Bezüglich der bauvertraglichen Griffigkeitsfestlegung im Rahmen der ZTV Asphalt-StB und ZTV Beton-StB ist folgendes zu bemerken: Die Straßengriffigkeit nimmt tendenziell mit der Zeit ab (Polierwirkung des Verkehrs). Deshalb ist ein gewisses Vorhaltemaß beim Neubau von Straßendecken notwendig. Nun muss aber dieses Vorhaltemaß so gewählt werden, dass einerseits durch die Polierwirkung des Verkehrs nicht schon nach ein paar Jahren der Schwellenwert erreicht ist, andererseits muss der Abnahmewert aber auch so gewählt werde, dass die Baufirmen bei sorgfältiger Ausführung und einwandfreiem Material diesen Wert in der Regel einhalten können. Dieser Abnahmewert wurde schließlich anhand von Häufigkeitsverteilungen festgelegt (Bild 7). Das heißt, in den ZTVen wurde für den Neubau von Straßendecken der Wert 0,46 gewählt (Bild 1).

Dieser Wert wird heute nicht mehr in Zweifel gestellt – er ist machbar und stellt ein ausreichendes Vorhaltemaß dar.

Bild 7: Häufigkeitsverteilung aller 100-m-Werte mit zugehöriger Normalverteilung für den Abnahmewert

Bild 8: Entwicklung der Griffigkeit von 1991 bis 2005 – Verschiebung der Griffigkeit vom niedrigen zum hohen Griffigkeitsbereich (Bundesautobahnen, FS 1)

Allerdings war das Messverfahren SCRIM zur Feststellung der Griffigkeit zunächst nicht befriedigend. Inzwischen wurde vom Arbeitsausschuss „Rauheit“ der FGSV eine überarbeitete TP Griff-StB (SCRIM) (nunmehr TP Griff-StB (SKM)) erstellt. Aufgrund von Forschungsergebnissen konnten Erkenntnisse in die neue Technische Prüfvorschrift einfließen und damit die Genauigkeit der Messergebnisse wesentlich erhöht werden. So werden beispielsweise die Messspur in einem genauen Abstand zur Randmarkierung definiert und Temperaturkorrekturen vorgenommen. Es ist geplant, die Technische Prüfvorschrift TP Griff-StB (SKM) im Jahr 2007 für die Bauvertragspartner zur Verfügung zu stellen.

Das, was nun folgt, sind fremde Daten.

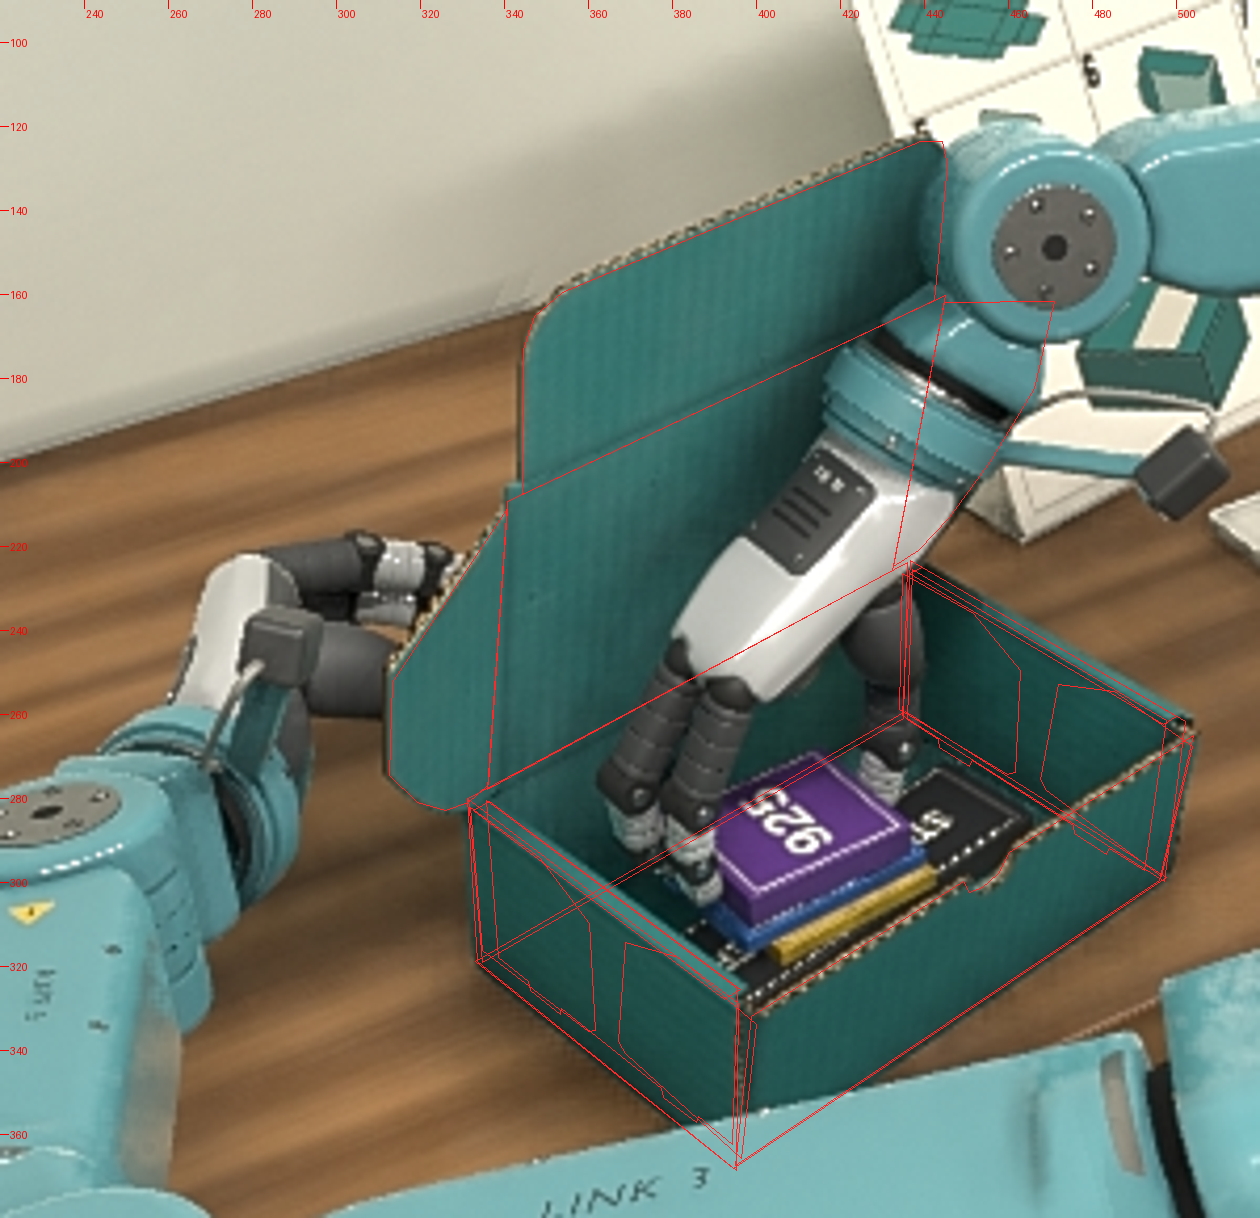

Für kommunale Straßen, untergeordnete Straßennetze sowie an engen Radien von Autobahnanschlussstellen kann im Rahmen von ZEB-Messungen mit dem GripTester die Griffigkeit gemessen werden. Hierzu wurde vom Arbeitsausschuss „Rauheit“ eine Arbeitsanleitung erstellt.

Mit Genugtuung kann festgestellt werden, dass sich entsprechend der Messkampagnen auf Bundesautobahnen die Straßengriffigkeit in den letzten Jahren verbessert hat (Bild 8).

Damit ist schon viel erreicht worden, dank:

  • FGSV: Ausarbeitung der Regelwerke
  • BMVBS: Einführung der Regelwerke
  • Bauverwaltung: Umsetzung der Regelwerke
  • Bauindustrie: Anpassung ihres Es zeigt sich hiermit:

Die Griffigkeit lässt sich dauerhaft durch Anpassung des Baustandards zum besseren Kraftschluss zwischen Fahrzeug und Fahrbahn verändern. Dadurch wird ein wichtiger Beitrag zur Erhöhung der Verkehrssicherheit geleistet.